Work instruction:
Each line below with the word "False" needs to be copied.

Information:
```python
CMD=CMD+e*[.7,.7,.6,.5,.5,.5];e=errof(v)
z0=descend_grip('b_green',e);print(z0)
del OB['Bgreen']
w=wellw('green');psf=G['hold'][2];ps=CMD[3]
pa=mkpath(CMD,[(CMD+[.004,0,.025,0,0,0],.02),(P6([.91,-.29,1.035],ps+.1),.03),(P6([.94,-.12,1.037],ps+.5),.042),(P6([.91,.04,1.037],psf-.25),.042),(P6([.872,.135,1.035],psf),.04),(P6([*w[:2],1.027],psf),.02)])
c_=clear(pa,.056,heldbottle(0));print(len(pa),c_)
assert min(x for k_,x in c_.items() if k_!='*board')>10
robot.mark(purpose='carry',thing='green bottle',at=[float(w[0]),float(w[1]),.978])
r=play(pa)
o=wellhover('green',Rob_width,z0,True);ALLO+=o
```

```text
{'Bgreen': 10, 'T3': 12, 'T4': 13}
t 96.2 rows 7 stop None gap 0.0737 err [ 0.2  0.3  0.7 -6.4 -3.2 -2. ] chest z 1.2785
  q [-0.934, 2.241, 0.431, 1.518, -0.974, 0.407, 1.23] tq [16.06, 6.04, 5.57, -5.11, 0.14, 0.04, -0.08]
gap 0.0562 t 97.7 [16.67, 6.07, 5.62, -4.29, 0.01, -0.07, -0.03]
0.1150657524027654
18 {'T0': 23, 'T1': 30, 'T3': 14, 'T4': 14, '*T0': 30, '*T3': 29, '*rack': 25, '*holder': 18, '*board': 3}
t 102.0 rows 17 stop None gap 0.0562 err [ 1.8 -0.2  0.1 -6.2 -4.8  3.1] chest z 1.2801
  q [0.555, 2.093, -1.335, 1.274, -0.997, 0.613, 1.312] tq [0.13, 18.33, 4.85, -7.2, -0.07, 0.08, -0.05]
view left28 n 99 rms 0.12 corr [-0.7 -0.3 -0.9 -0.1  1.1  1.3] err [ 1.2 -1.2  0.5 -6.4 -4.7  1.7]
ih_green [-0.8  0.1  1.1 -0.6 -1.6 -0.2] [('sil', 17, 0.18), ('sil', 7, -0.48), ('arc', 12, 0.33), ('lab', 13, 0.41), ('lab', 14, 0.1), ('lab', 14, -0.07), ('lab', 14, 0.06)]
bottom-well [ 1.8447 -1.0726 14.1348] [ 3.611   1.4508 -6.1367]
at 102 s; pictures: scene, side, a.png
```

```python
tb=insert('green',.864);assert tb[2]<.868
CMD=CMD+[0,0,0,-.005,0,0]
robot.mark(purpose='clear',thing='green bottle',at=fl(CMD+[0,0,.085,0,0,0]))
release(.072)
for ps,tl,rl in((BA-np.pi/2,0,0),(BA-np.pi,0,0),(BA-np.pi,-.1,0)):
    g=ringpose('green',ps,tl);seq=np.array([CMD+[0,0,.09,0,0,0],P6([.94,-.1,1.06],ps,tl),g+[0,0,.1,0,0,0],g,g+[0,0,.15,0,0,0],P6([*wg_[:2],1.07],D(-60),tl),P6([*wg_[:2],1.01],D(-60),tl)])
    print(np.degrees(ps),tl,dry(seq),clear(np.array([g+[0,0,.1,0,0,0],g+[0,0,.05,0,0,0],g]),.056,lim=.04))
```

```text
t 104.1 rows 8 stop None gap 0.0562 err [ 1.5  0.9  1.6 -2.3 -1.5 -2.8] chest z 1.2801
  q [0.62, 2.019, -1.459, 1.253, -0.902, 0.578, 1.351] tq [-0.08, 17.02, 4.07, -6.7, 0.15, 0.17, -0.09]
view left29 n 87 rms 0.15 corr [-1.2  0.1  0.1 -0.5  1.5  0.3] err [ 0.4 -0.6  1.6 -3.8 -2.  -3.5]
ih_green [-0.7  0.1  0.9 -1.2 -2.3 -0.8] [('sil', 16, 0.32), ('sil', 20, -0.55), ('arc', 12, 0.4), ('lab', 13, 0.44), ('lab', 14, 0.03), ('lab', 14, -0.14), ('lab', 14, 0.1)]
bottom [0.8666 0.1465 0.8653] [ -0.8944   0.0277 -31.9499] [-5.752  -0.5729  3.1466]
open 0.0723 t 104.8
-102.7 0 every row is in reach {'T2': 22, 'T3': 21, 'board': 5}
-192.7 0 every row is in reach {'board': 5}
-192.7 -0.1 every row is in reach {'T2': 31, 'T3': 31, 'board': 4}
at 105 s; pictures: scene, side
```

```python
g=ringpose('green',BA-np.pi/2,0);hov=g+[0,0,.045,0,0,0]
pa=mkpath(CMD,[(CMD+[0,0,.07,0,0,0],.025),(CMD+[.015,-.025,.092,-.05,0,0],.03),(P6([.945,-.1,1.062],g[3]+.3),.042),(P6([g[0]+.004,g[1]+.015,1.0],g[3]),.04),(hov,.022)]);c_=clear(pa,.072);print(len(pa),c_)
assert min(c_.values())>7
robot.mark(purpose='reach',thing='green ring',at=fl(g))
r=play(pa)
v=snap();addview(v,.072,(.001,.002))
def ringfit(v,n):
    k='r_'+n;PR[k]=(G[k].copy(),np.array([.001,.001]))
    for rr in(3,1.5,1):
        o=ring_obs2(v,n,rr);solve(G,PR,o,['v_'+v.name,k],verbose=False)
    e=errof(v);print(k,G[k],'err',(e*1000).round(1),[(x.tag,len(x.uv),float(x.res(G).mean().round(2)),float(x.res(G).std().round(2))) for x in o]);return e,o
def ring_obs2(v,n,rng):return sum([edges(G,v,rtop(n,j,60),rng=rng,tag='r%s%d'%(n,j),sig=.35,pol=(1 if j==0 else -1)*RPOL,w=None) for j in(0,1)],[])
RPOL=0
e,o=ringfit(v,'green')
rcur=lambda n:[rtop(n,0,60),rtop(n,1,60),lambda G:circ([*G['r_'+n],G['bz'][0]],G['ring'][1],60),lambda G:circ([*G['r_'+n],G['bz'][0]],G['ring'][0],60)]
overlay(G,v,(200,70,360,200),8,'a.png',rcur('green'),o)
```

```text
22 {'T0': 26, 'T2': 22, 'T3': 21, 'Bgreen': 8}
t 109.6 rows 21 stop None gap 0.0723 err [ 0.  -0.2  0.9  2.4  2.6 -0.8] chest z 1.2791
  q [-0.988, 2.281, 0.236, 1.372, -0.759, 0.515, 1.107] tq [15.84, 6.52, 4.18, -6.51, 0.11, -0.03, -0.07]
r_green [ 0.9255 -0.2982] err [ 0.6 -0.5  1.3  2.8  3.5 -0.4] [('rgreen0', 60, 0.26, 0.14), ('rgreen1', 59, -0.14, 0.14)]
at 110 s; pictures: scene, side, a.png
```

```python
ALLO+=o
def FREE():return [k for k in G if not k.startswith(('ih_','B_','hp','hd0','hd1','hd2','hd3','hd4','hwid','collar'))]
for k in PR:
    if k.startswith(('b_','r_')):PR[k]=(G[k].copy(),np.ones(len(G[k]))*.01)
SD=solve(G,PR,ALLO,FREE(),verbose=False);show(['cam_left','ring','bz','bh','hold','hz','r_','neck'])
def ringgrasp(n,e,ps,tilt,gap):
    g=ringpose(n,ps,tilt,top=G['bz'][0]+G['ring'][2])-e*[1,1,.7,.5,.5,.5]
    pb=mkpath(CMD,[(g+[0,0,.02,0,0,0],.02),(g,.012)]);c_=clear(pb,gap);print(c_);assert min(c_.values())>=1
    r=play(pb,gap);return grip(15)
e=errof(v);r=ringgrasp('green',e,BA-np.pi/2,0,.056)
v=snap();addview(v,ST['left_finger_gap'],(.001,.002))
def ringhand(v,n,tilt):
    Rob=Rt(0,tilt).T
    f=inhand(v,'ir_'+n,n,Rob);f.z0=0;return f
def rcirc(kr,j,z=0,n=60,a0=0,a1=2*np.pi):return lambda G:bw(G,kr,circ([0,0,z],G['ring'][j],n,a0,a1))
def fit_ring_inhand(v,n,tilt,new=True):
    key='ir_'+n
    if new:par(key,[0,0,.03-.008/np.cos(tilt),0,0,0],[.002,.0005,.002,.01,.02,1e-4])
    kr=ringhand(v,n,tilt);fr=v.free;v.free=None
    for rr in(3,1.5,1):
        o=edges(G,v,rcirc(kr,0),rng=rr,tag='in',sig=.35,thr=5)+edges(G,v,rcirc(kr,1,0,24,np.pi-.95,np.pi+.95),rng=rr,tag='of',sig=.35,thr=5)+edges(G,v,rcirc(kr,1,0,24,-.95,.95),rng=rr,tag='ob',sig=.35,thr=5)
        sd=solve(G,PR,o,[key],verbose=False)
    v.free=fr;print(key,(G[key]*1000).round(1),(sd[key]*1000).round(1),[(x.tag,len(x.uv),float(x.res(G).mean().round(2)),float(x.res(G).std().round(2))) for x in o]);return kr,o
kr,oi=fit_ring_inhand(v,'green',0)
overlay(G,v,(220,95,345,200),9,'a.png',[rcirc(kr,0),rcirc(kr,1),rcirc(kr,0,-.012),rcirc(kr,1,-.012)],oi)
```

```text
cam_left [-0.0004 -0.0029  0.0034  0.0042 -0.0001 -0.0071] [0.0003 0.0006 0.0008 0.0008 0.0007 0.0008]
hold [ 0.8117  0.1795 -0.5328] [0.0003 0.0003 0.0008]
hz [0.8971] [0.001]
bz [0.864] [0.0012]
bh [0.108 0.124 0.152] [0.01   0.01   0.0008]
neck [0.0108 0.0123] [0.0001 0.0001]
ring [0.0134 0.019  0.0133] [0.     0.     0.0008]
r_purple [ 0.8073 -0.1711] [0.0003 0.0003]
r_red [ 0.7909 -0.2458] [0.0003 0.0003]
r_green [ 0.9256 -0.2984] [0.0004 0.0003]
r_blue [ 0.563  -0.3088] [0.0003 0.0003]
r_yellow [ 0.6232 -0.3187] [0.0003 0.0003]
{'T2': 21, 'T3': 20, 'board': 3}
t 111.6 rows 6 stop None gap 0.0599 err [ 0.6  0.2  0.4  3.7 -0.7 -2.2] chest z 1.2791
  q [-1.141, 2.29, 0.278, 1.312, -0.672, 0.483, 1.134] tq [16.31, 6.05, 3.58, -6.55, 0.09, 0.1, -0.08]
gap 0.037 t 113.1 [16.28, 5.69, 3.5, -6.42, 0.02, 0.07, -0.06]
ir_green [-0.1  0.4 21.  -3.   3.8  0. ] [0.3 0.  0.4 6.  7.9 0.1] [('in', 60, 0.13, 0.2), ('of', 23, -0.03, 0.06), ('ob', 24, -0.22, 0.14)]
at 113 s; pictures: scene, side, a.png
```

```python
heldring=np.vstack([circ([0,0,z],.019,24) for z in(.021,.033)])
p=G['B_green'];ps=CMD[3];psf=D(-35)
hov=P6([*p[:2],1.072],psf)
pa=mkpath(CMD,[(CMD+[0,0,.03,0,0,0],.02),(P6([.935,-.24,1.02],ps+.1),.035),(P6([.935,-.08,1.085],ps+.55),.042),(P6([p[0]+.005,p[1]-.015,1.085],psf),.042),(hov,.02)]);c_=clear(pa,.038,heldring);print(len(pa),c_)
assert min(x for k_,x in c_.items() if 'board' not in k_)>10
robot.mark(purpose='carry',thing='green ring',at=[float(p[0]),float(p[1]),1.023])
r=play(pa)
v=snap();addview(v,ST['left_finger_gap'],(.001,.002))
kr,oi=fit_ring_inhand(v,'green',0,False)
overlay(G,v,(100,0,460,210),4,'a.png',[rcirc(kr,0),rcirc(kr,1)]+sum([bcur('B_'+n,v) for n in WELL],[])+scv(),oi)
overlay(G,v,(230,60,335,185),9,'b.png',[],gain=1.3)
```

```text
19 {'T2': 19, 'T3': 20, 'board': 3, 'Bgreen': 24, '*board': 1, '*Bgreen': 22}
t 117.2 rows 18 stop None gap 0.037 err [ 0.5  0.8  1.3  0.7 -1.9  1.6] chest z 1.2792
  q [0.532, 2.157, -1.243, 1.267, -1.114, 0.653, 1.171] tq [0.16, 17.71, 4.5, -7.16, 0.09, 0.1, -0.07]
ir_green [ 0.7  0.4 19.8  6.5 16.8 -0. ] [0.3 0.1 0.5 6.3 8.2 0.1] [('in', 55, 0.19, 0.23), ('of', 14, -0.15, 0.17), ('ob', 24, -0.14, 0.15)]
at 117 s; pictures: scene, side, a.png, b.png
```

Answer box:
        o=ring_obs2(v,n,rr);solve(G,PR,o,['v_'+v.name,k],verbose=False)
SD=solve(G,PR,ALLO,FREE(),verbose=False);show(['cam_left','ring','bz','bh','hold','hz','r_','neck'])
        sd=solve(G,PR,o,[key],verbose=False)
kr,oi=fit_ring_inhand(v,'green',0,False)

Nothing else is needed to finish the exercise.